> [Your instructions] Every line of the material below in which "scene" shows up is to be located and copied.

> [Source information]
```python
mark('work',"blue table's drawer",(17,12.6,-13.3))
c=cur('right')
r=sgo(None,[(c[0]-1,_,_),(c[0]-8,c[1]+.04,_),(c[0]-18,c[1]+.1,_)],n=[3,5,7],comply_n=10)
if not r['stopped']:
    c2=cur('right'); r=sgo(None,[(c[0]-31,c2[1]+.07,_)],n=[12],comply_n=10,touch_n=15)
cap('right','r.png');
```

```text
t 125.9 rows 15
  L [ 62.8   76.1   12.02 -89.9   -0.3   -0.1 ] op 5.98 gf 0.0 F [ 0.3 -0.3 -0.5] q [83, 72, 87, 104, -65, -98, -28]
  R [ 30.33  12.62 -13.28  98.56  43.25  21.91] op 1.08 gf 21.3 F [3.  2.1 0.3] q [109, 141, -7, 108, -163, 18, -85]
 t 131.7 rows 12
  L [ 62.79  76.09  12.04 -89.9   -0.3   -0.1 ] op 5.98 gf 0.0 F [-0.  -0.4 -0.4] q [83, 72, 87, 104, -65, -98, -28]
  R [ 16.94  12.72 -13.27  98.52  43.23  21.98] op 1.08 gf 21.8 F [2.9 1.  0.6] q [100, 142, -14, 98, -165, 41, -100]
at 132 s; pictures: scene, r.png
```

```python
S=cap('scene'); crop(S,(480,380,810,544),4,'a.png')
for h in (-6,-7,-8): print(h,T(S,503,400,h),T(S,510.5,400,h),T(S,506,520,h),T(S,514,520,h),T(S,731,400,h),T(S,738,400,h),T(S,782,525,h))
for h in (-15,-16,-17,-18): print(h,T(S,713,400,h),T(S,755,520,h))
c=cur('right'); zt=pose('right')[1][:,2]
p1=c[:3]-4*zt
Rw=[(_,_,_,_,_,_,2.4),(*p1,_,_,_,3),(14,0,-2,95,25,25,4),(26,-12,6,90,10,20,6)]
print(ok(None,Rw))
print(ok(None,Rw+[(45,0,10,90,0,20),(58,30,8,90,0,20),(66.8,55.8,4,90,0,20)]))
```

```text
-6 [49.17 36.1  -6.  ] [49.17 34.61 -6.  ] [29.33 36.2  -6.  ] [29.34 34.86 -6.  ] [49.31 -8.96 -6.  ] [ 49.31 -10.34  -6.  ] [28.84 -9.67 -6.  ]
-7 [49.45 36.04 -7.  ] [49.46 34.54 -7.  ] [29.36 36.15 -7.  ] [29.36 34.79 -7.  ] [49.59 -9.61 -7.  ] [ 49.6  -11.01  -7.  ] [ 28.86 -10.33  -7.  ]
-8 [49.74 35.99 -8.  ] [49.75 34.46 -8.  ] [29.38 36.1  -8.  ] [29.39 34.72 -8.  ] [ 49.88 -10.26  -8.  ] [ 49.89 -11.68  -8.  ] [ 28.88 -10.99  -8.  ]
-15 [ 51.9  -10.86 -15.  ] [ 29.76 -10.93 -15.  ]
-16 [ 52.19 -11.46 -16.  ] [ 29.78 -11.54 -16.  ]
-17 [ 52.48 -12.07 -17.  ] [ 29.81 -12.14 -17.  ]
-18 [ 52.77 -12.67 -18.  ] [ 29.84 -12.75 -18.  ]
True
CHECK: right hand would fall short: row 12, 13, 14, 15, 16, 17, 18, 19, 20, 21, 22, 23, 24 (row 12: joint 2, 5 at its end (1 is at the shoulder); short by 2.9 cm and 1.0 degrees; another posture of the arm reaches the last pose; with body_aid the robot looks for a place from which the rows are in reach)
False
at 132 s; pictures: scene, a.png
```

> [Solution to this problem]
at 132 s; pictures: scene, r.png
S=cap('scene'); crop(S,(480,380,810,544),4,'a.png')
at 132 s; pictures: scene, a.png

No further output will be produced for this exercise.